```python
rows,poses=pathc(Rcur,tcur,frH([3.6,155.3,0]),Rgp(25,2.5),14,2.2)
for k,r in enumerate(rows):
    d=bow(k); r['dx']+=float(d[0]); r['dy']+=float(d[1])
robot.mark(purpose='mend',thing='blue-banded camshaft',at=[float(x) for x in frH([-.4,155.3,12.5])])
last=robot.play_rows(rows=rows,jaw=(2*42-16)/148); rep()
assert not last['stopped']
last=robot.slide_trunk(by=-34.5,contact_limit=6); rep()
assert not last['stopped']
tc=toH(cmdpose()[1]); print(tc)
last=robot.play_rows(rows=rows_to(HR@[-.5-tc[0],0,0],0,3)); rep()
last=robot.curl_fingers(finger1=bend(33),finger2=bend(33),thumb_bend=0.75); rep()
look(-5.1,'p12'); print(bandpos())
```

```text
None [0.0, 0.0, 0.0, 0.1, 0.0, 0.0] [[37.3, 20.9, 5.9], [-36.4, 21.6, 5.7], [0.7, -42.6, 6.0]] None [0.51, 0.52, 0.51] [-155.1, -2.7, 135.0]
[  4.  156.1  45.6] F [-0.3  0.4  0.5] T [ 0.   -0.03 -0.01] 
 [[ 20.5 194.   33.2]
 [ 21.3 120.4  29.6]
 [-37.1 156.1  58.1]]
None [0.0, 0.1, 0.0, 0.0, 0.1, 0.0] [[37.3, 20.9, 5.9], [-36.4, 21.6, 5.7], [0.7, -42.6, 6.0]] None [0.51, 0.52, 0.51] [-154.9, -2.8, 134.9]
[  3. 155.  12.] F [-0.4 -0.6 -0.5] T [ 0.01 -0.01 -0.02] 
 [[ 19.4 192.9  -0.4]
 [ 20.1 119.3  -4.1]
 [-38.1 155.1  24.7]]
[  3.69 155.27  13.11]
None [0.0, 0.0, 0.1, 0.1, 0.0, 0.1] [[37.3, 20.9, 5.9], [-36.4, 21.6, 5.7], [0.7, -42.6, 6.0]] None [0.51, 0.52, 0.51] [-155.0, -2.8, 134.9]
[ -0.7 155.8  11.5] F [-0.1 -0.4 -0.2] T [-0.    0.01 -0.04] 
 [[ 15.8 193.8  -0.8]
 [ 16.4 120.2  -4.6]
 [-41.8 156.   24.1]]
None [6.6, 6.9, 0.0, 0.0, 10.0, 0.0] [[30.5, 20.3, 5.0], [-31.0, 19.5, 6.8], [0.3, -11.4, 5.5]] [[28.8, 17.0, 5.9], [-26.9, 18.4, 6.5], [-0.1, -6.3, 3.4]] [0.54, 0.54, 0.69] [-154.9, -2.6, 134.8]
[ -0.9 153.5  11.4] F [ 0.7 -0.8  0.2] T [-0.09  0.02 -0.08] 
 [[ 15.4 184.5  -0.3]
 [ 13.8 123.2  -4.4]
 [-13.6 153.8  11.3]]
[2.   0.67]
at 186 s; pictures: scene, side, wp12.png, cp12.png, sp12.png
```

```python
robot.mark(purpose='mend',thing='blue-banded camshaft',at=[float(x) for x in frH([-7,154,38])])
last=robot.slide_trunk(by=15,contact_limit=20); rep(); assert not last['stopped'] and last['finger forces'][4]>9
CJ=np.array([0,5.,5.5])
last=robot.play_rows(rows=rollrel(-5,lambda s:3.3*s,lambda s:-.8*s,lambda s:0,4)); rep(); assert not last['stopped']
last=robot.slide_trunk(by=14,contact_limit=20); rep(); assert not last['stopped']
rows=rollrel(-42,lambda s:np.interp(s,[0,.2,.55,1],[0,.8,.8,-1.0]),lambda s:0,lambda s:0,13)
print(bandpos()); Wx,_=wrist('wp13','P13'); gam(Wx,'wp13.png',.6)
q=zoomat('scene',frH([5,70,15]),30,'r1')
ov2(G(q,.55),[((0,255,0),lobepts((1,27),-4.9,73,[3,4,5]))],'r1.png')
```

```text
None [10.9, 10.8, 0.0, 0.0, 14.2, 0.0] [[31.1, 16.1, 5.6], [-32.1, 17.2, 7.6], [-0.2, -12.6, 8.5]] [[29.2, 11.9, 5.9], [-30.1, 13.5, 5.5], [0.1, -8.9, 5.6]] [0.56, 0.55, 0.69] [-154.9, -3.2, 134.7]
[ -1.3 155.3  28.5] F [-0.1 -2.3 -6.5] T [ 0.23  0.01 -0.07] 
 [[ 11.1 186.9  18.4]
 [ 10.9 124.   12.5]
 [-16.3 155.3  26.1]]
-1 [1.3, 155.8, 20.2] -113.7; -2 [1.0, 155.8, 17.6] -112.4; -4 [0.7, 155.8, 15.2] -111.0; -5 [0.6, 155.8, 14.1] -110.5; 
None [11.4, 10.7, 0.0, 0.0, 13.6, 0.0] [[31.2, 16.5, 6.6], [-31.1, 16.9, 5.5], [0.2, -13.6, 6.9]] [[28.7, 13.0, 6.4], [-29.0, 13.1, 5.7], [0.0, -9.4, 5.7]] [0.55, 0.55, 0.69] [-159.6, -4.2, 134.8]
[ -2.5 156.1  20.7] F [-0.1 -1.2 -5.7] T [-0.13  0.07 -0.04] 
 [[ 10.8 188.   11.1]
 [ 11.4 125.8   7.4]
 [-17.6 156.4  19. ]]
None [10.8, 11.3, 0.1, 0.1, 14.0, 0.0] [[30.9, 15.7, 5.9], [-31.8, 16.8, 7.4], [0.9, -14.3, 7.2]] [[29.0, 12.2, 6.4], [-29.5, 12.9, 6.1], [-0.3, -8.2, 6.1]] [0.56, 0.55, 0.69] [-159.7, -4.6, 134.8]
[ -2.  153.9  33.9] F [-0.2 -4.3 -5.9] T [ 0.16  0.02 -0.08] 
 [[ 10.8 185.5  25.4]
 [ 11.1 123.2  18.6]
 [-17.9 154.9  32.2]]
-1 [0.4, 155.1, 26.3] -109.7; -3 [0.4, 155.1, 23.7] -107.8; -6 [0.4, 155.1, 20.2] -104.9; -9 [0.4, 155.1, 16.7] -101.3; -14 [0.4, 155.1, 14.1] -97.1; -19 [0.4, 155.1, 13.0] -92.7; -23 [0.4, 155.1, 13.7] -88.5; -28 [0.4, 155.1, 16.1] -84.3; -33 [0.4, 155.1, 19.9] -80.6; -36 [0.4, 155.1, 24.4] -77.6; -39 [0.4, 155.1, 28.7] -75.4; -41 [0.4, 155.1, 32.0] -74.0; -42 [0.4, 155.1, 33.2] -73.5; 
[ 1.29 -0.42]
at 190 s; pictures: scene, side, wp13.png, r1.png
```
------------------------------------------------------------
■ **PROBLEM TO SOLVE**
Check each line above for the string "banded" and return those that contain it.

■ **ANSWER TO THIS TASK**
robot.mark(purpose='mend',thing='blue-banded camshaft',at=[float(x) for x in frH([-.4,155.3,12.5])])
robot.mark(purpose='mend',thing='blue-banded camshaft',at=[float(x) for x in frH([-7,154,38])])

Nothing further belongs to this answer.